Newcomers are instructed how to prepare a dossier to begin negotiating with banks – and on keeping what little money they have out of the reach of financial institutions. “Don’t keep a cent in your account. If it’s there, they’ll take it,” is the unequivocal advice. People on welfare are advised to get to a cash machine minutes after the money drops into their account and to withdraw the lot.

Guillem Domingo, a 29-year-old spokesman for the platform, accepts that more cash transactions will boost Spain’s already flourishing black market but insists there is no alternative.

“Look,” he says, “What do they want?” he asks. “An entire society on the streets with no purchasing power, nowhere to live and no hope? A country that doesn’t give its people a second chance is a third-world country.”

The meeting is told of a civil-disobedience action planned for Terrassa's 12 branches of Caixa Banc. "Take up the entire place in a queue, then each person should take a long time asking for information at the desk, getting change of €10 in five-cent pieces, depositing €2 in their account . . . anything to disrupt their business," says Marta Muntanyola, a 31-year-old secondary teacher who volunteers with the platform.

The support network developed initially in Barcelona as a natural continuation of the international Occupy, or Indignados, movement and the 15M protests (so-called because nationwide demonstrations for a radical change in Spanish politics began on May 15th, 2011). It grew to its current 160 bases across Spain as the country’s double-dip recession fed the dole queues – the jobless rate is more than 26 per cent overall, and almost 57 per cent among under-25s.

The movement’s demand is threefold: stop all evictions, allow homeowners who can no longer pay their mortgages to hand back the keys and be released from debt, and use the glut of three million empty homes across Spain – a million of them owned by banks – to provide social housing at reasonable rents.

It has picketed politicians’ offices, blocked bailiffs trying to carry out evictions, and organised sit-ins in bank branches, which has on occasion led to the bank’s director agreeing to negotiate with mortgage-holders.

The main face of the movement is spokeswoman and one-time TV series actor Ada Colau.

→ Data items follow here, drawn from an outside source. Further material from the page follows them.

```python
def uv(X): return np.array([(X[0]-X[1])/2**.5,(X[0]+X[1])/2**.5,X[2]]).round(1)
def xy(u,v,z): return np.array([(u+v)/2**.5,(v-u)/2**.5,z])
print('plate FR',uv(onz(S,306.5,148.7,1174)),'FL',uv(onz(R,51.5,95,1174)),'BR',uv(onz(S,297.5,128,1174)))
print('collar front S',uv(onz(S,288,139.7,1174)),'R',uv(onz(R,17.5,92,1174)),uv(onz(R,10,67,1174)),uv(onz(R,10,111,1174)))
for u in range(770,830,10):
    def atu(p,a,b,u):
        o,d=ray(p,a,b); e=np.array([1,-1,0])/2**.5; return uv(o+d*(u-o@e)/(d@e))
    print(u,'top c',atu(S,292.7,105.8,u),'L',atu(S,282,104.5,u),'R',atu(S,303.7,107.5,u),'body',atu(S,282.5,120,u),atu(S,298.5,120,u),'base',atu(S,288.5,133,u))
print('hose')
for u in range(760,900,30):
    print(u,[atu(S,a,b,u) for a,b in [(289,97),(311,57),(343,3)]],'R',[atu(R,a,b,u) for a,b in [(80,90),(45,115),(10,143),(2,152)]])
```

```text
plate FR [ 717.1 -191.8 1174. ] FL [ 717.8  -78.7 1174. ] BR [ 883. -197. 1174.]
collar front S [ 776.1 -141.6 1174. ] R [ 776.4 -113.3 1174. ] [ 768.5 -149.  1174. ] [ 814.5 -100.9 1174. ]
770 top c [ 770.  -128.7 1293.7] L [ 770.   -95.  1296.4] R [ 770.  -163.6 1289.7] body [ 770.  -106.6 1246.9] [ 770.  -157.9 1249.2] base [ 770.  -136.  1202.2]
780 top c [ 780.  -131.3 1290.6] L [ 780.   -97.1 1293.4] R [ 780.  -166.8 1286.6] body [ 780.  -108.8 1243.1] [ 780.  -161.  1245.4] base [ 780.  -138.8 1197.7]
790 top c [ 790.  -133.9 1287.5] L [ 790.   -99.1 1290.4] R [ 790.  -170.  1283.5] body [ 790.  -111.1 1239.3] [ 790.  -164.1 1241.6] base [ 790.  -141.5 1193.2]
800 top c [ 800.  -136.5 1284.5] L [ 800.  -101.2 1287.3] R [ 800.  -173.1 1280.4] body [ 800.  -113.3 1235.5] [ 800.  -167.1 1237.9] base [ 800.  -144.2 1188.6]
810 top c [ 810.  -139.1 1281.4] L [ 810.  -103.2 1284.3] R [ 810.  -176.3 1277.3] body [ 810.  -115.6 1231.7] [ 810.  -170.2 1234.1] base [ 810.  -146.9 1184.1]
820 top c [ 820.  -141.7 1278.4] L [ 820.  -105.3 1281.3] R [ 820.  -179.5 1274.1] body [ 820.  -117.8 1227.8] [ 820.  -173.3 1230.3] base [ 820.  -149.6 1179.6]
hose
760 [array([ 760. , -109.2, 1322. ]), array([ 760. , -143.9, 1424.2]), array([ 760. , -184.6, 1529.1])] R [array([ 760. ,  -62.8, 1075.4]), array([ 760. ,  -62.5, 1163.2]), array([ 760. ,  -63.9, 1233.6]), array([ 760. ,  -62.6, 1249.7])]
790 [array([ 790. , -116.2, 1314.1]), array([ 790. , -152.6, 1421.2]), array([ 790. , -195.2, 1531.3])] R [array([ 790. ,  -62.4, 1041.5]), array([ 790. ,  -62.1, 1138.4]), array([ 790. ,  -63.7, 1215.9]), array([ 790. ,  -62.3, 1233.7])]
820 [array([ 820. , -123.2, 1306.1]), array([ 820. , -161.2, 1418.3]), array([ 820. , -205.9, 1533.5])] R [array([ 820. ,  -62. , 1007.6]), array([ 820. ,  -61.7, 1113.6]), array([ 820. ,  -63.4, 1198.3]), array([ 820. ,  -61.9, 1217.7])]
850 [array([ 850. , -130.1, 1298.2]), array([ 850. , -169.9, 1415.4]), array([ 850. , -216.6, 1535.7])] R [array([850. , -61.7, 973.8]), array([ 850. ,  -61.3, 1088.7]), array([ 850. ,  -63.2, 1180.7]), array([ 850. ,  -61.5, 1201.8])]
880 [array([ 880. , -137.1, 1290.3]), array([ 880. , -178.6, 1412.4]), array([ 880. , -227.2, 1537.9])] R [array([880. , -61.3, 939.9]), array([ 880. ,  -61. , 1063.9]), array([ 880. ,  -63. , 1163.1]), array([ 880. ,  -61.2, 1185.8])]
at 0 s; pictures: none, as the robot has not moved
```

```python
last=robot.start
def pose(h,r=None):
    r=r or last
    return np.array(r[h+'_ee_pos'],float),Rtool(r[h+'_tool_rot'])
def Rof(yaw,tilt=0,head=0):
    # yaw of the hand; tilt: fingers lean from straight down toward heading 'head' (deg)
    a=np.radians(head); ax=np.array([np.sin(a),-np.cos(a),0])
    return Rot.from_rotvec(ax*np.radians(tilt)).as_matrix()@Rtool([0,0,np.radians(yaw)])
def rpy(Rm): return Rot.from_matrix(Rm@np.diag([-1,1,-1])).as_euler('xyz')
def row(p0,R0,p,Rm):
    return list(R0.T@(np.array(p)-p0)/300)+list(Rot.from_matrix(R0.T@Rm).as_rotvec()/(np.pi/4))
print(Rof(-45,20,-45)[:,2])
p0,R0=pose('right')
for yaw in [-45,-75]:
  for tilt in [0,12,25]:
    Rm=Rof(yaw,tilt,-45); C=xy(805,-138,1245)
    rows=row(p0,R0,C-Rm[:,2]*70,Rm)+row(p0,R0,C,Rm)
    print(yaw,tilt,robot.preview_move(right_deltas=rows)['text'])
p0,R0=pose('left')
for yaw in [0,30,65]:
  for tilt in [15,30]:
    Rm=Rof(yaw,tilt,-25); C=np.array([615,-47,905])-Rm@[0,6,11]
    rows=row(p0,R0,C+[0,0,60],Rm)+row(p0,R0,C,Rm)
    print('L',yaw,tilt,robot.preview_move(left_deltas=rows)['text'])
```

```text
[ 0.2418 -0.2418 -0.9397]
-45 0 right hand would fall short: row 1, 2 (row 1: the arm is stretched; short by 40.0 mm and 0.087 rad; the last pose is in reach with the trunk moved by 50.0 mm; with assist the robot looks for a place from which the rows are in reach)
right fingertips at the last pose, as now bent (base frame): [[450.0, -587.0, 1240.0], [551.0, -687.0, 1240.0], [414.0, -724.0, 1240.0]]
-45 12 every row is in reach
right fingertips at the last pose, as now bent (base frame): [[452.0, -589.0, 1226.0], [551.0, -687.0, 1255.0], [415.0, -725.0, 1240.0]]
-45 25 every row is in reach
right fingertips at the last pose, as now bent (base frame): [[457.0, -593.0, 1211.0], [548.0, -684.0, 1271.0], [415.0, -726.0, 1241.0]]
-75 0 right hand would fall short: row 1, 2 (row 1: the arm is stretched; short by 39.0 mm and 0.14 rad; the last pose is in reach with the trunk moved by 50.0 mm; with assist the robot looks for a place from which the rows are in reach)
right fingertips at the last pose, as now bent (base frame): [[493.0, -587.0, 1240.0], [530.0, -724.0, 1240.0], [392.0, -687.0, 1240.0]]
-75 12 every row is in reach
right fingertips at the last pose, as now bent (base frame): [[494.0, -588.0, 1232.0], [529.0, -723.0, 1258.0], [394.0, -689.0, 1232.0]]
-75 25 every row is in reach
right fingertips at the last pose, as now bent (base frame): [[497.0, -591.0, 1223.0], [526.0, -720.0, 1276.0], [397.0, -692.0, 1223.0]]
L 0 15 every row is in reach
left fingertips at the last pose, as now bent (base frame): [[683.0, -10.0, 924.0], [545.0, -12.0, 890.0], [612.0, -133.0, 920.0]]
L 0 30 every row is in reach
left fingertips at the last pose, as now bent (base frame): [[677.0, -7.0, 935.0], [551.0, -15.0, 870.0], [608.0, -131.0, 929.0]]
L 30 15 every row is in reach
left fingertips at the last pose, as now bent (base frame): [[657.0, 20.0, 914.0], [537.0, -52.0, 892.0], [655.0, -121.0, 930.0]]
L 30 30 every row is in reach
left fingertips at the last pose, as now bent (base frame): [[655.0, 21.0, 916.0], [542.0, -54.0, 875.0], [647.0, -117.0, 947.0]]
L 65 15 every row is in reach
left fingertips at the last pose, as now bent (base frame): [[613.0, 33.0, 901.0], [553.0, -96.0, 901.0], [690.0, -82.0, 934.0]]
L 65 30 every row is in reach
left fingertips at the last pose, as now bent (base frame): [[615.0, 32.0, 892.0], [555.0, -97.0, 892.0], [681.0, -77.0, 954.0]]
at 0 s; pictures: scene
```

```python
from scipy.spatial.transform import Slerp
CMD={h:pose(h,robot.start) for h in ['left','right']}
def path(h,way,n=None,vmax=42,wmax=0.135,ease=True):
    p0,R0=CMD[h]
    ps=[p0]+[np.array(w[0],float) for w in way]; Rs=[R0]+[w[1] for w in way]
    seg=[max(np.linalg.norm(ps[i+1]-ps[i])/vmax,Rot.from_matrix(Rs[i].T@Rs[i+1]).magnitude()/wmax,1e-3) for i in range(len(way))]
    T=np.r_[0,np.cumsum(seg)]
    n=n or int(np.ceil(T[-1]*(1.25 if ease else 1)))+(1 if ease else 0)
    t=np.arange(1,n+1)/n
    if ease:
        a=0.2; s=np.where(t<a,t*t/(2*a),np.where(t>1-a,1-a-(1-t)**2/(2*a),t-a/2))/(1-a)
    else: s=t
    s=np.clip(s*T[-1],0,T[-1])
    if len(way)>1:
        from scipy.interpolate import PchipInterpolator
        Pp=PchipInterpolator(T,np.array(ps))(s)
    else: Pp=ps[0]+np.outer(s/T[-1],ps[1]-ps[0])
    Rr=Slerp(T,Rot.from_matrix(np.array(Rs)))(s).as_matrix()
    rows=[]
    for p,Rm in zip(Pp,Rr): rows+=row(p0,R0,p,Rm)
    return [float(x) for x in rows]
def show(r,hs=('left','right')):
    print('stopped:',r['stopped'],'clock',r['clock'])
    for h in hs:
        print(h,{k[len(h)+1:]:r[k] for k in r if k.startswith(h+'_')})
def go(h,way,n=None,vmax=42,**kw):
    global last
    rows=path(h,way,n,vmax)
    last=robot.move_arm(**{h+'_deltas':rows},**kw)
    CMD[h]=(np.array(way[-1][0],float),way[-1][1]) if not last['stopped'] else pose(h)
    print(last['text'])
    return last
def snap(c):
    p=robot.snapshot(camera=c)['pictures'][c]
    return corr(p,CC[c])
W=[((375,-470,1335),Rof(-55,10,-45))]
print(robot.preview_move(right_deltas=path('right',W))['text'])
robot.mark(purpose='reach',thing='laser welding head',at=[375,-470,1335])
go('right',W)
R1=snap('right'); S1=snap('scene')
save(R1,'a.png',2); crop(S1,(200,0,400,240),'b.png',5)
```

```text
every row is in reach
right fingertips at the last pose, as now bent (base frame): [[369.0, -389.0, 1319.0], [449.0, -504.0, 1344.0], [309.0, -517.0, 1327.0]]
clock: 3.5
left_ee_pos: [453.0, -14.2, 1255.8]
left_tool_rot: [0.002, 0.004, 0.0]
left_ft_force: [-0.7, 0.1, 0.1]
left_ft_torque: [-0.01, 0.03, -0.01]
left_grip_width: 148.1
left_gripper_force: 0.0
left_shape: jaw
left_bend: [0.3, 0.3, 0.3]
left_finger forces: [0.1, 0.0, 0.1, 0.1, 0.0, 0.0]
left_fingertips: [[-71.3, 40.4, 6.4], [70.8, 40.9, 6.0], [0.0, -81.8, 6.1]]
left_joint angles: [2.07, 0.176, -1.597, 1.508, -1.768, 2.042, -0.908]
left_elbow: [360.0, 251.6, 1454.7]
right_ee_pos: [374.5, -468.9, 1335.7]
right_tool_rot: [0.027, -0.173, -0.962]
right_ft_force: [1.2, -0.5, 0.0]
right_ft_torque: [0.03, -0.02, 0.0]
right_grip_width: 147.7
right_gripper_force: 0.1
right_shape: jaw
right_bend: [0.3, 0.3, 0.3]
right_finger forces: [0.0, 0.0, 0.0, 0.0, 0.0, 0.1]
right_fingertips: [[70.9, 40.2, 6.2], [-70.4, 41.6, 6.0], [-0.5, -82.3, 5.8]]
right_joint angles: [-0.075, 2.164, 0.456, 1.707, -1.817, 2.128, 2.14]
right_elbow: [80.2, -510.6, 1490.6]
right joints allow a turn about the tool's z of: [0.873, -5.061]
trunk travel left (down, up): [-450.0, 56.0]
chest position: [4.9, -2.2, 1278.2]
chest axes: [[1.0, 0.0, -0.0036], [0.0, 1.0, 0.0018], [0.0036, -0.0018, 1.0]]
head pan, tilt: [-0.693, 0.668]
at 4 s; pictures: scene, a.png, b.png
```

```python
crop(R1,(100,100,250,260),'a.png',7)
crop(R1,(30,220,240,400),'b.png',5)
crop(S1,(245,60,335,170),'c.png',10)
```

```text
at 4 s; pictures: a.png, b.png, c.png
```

The campaign says it has had about 730 evictions suspended by the courts and about 712 people rehoused both in individual apartments and in bank-owned apartment buildings taken over by activists.

Those helped by the movement in turn devote their efforts to supporting and advising others, and to attending anti-eviction protests. Everyone works on a voluntary basis.

"Who would have thought even five years ago, when people were still buying apartments and caught up in that world, that this is how we would be spending our evenings," said Muntanyola after the Terrassa meeting. "People come here with a mix of fear and shame. They eventually see that, collectively, they can take action – sí se puede."